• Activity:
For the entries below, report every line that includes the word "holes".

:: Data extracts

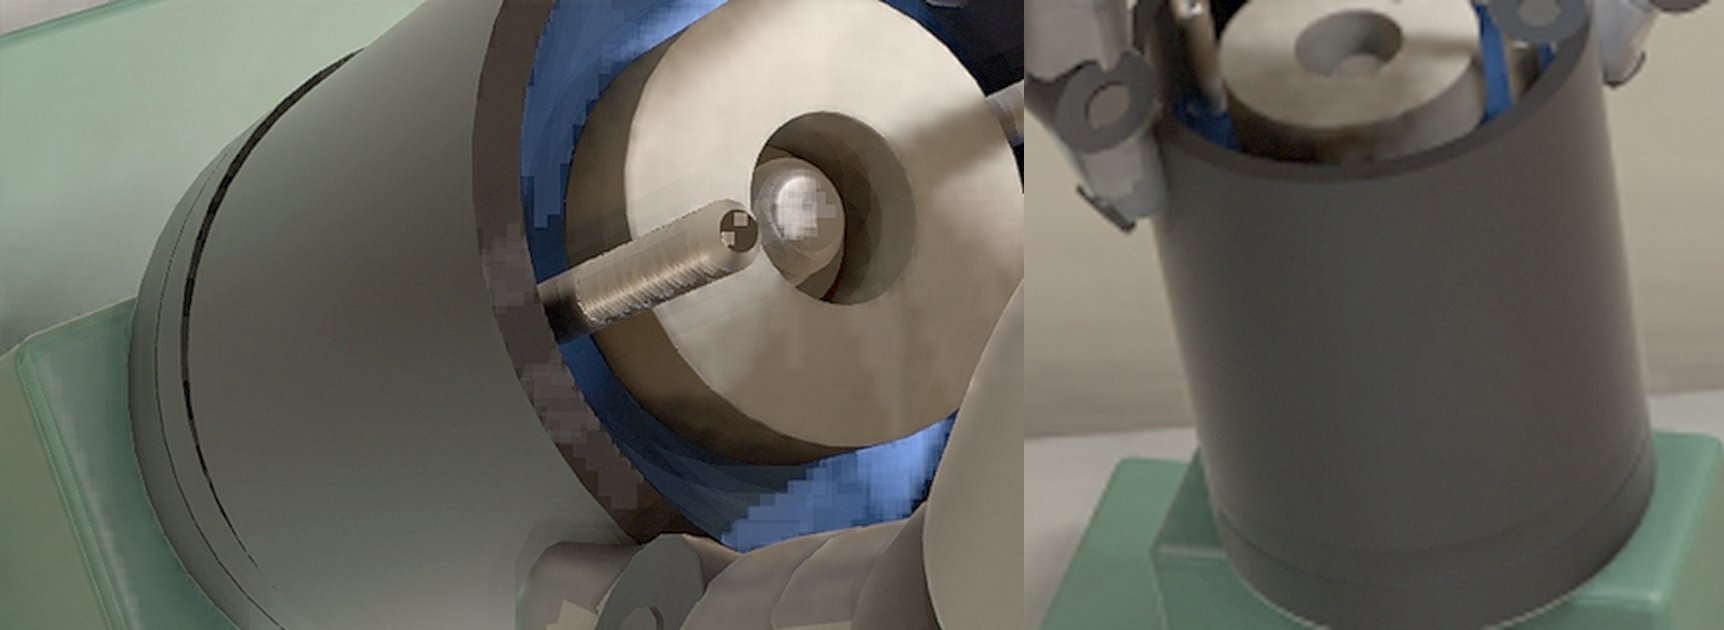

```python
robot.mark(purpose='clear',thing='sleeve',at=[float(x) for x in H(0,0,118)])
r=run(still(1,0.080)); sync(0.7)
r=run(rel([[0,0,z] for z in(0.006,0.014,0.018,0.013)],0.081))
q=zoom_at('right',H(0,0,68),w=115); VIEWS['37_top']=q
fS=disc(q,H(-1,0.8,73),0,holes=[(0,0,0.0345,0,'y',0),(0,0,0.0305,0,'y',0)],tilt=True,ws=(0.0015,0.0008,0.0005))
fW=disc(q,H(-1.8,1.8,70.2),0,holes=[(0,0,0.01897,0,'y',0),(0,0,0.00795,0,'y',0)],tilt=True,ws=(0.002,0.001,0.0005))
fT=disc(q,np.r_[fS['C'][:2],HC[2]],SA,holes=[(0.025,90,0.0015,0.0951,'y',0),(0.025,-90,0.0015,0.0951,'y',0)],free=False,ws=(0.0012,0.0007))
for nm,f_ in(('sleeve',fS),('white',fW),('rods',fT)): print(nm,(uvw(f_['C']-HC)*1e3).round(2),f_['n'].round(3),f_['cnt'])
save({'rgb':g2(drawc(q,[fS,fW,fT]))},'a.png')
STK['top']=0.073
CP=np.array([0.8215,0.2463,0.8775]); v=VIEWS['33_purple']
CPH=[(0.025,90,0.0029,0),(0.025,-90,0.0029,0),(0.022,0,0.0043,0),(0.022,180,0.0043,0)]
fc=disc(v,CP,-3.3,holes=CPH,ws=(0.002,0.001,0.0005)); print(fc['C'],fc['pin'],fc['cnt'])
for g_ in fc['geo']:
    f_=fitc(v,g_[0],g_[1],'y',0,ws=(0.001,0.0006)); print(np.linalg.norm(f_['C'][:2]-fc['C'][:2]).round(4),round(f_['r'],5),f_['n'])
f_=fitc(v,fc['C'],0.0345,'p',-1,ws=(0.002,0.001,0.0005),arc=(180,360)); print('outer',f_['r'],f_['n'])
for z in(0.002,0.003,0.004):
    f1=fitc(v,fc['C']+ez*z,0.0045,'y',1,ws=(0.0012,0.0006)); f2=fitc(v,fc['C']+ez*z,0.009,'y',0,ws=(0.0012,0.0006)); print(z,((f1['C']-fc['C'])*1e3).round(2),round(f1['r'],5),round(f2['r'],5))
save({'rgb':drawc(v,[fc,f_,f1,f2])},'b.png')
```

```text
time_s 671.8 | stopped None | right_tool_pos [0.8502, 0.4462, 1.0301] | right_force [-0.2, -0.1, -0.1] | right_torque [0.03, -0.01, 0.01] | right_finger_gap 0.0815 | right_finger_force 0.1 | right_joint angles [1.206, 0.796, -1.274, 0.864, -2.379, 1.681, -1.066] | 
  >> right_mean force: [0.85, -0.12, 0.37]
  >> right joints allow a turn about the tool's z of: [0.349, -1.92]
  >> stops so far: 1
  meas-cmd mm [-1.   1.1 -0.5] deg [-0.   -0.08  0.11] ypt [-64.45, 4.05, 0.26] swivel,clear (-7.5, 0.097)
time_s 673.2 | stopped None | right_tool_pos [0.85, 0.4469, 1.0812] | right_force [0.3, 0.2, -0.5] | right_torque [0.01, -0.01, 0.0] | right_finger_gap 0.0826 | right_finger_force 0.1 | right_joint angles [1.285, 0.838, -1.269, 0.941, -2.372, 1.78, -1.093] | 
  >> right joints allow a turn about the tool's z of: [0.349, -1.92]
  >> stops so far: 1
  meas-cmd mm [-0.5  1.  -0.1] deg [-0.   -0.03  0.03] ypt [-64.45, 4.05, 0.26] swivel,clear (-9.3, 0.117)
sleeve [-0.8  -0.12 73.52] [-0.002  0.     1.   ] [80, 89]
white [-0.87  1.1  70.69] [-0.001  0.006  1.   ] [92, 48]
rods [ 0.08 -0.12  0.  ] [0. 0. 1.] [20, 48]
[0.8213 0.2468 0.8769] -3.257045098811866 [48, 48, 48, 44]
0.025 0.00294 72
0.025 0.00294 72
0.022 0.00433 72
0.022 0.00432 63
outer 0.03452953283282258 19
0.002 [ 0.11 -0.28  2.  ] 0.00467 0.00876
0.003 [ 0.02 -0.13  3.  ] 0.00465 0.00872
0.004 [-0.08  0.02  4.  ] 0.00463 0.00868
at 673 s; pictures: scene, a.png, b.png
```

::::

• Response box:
fS=disc(q,H(-1,0.8,73),0,holes=[(0,0,0.0345,0,'y',0),(0,0,0.0305,0,'y',0)],tilt=True,ws=(0.0015,0.0008,0.0005))
fW=disc(q,H(-1.8,1.8,70.2),0,holes=[(0,0,0.01897,0,'y',0),(0,0,0.00795,0,'y',0)],tilt=True,ws=(0.002,0.001,0.0005))
fT=disc(q,np.r_[fS['C'][:2],HC[2]],SA,holes=[(0.025,90,0.0015,0.0951,'y',0),(0.025,-90,0.0015,0.0951,'y',0)],free=False,ws=(0.0012,0.0007))
fc=disc(v,CP,-3.3,holes=CPH,ws=(0.002,0.001,0.0005)); print(fc['C'],fc['pin'],fc['cnt'])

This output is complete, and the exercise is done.